BROCKTON — More than a hundred Brockton residents took to the streets to walk in peace against gun violence for the third annual Father's Day Peace Walk on Sunday morning.
In a City Hall office in 2019, where walk organizer Sharon Baker worked, she spoke to one of her colleagues about what she could do about the anger and hurt growing inside.
"I started the walk because I was angry, and there was a lot of anger building up inside of me towards my son being murdered," said Baker, whose son, Tyrelle Baker, was fatally shot in Brockton in 2012.
"I told my coworker I have to do something. I have to get rid of this anger," Baker said. "Grief comes in many stages, some people say it's five, some say it's 12, but there's no number on it. Some days I'm OK, and other days I'm crying because I miss my boy."
Baker said she didn't want to live her life filled with angst. She needed a plan. Baker prayed about it and she said God gave her an idea — a peaceful walk.
Baker has dedicated over six years of her life to educating the community about gun violence prevention and healing since the murder of her 23-year-old son.
In 2015, Baker founded Life After Death, a Brockton support group for people who has lost a loved one, but is open to anyone.
Several community leaders, gun violence survivors and victims attended Sunday's walk to show their support, stand in solidarity against gun violence and speak words of encouragement.
LaDawn Baker, the founder of A Call to Survivors Inc., a nonprofit for victims and survivors of domestic violence and sexual assault, attended the walk to support her cousin Baker.
"I am a survivor," LaDawn said. "I speak and share my story and I encourage others to speak up even if they've never experienced domestic violence or sexual assault directly but to speak up and advocate for others."

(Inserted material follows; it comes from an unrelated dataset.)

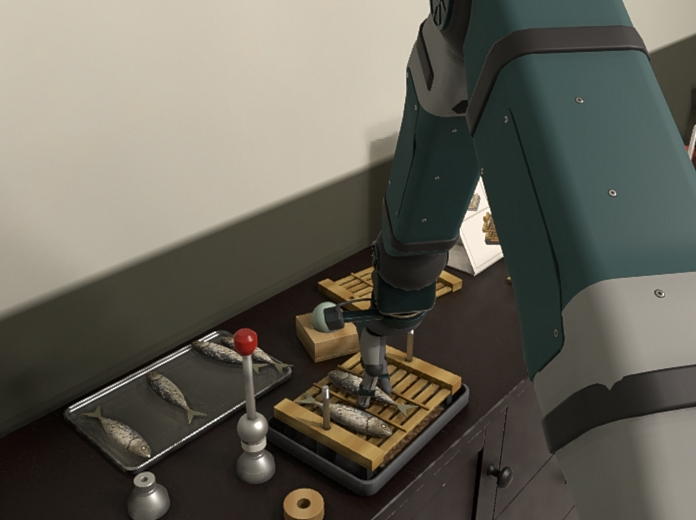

LaDawn has lost two family members to gun violence and said she appreciates events like the Father's Day Peace Walk because it gives her hope for a brighter future.
"Events like these are always helpful. They're needed. It's a necessity and we hope each year more and more people participate," she said. "The more the community sees residents, friends, neighbors, elected officials, business owners that are out here involved, it makes an impact."

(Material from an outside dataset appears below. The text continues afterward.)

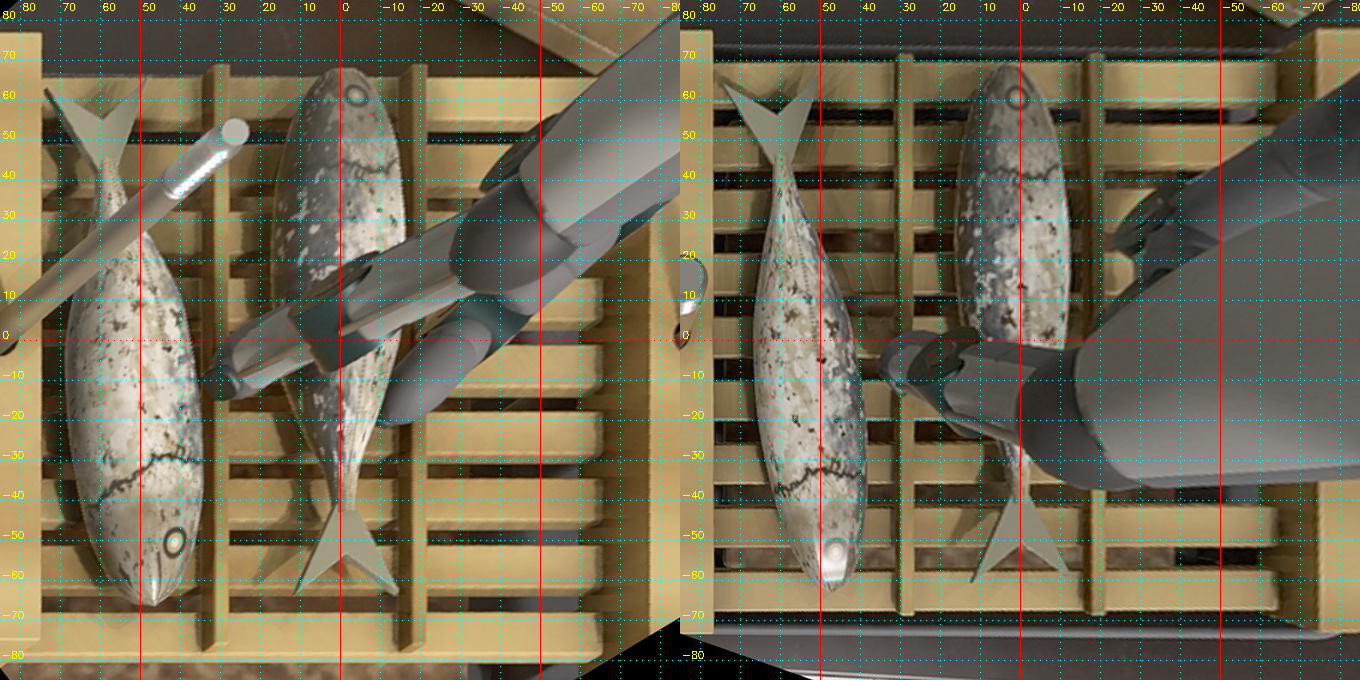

"It sends a message to people out here committing these crimes that we don't want it anymore," LaDawn said. "Enough is enough. Being able to show solidarity and helping family members living in hell for the rest of their lives because they lost their loved ones to gun violence."
The walk started from Vicente's Supermarket and ended at City Hall. Plymouth County District Attorney Timothy Cruz and other elected city officials blended in the crowd sporting their white Father's Day Peace Walk T-shirts.
Councilor-at-large Tina Cardoso spoke to the crowd about the efforts Brockton is taking toward creating a safer environment for everyone. Cardoso said she is aware that programs and resources are needed to better assist the people of Brockton and is working to make them readily available.
"We heard from the attorney general's office that the gun violence in Brockton had gone down, but there's still a lot of work to be done," Cardoso said. "We just got out of a pandemic, so we don't know the impact of the pandemic just yet."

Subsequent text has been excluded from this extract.